MEDICAMENTOS NATURAIS

“...descobri há 6 meses que sou soropositivo, e os retrovirais me fazem muito mau, sou hipertenso e cardiaco, gostaria de saber se existe um medicamento natural para substituir o retroviral e que me faça sentir bem após seu uso...”

O texto acima é um excerto de um email que me foi enviado por um leitor. Respondo-lhe contando uma história vivida por mim, a qual é uma homenagem a um amigo que partiu.

Em tempos houve um grupo de seropositivos que fez amizade através de um chat. Convivíamos, fazíamos piqueniques, acampamentos e jantares. Havia amores e desamores, guerrinhas e brincadeiras. A única coisa que tínhamos em comum era o rótulo que a infecção pelo HIV nos deu. “Sidosos”. Nunca ninguém nos chamou tal, mas nós mesmos considerávamos este rótulo como o fato que vestíamos.
O “Cinzas”, era um tocador de viola e artista na recuperação de antiguidades em madeira. Dedicava-se às curas naturais. Era um infectado com o perfil de desenvolver o vírus muito lentamente. Pesquisava tudo, lia tudo e tinha o dom de irritar os médicos (donos do site) com as suas publicações sobre medicamentos naturais o que levou com que estes, fechassem o elo de contacto entre o grupo que acabou por se desfazer. Tomava medicamentos naturais importados de todo o mundo e proclamava a cura.

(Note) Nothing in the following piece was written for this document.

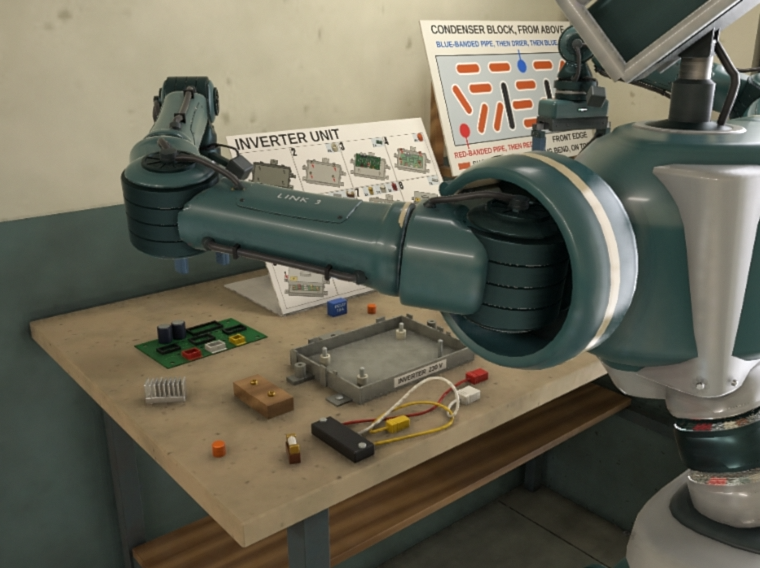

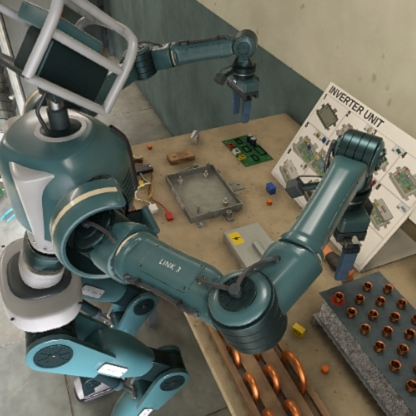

Eu defendia os medicamentos desenvolvidos pela ciência. Ia investigando os progressos, pensando em experiências de interrupção programada da medicação. Os medicamentos eram muito fortes e levaram-me várias vezes a ser internado num hospital. Foram os rins que começaram a dar sinal até que suspendi o medicamento que sabia estar a provocar esse problema. Depois foi o fígado que falhou com o novo medicamento que substituiu o que me fazia mal ao rins. Mais um internamento hospitalar, desta vez mais grave.
Nova troca de medicamentos e passados alguns anos o coração deu de si. Abriram-me, tiraram a safena da perna e puseram-na a levar sangue para ser bombeado com nova canalização.
Tem trabalhado e continuo a viver. O mau estar inicial que os comprimidos me causaram passou e já está esquecido, embora recorde que me custou bastante.

Continuo a viver com os medicamentos desenvolvidos pela ciência e tenho uma qualidade de vida relativamente boa.
"O Cinzas", que era um resistente e no qual o vírus progredia muito lentamente, seguiu o destino que a todos espera e morreu.

Passado pouco tempo após a sua morte, encontrei-me num congresso com o médico a quem o "Cinzas" punha os cabelos em pé, com as suas teorias e práticas da medicina natural. Já não o via há anos e cumprimentei-o. Começámos a conversar e a lembrar os tempos do chat onde o grupo se encontrava.
Perguntei-lhe se ainda se lembrava do "Cinzas", ao que respondeu afirmativamente. Tinha sido seu paciente e recordou as tropelias sobre as tomas e não tomas de medicamentos e misturas com remédios naturais.
A certa altura disse-lhe: “Sabe doutor, ele conseguiu curar-se e eliminar o vírus.”
O médico ficou atónito… direi mesmo embaraçado. Não sei o que lhe passou pela cabeça, mas certamente lembrou-se das discussões entre ele e o seu paciente sobre os benefícios da medicina natural no tratamento do HIV. Olhava para a sua expressão, com um certo gozo. Eu, como todos os elementos do grupo ficámos sentidos com a sua atitude de fechar o chat, restringindo a liberdade de falarmos. A relação de amizade já não era a de outrora.
Fiz uma pausa propositada enquanto o embaraço se mantinha e o silêncio imperava na conversa. Depois de algum tempo disse-lhe:
“… foi cremado a semana passada no cemitério dos Olivais”.
O médico respirou de alívio, e continuámos a conversar recordando bons velhos tempos.

A história que contei é real. A decisão a tomar pelo leitor que me escreveu o email, de procurar alternativas ao tratamento antiretroviral, pertence-lhe. Tem esse direito.
Poderá haver quem conte histórias diferentes. Esta é verdadeira, as outras poderão sê-lo ou não.

Um abraço para o “Cinzas” , cujas cinzas pertencem à mãe terra, esteja ele onde estiver.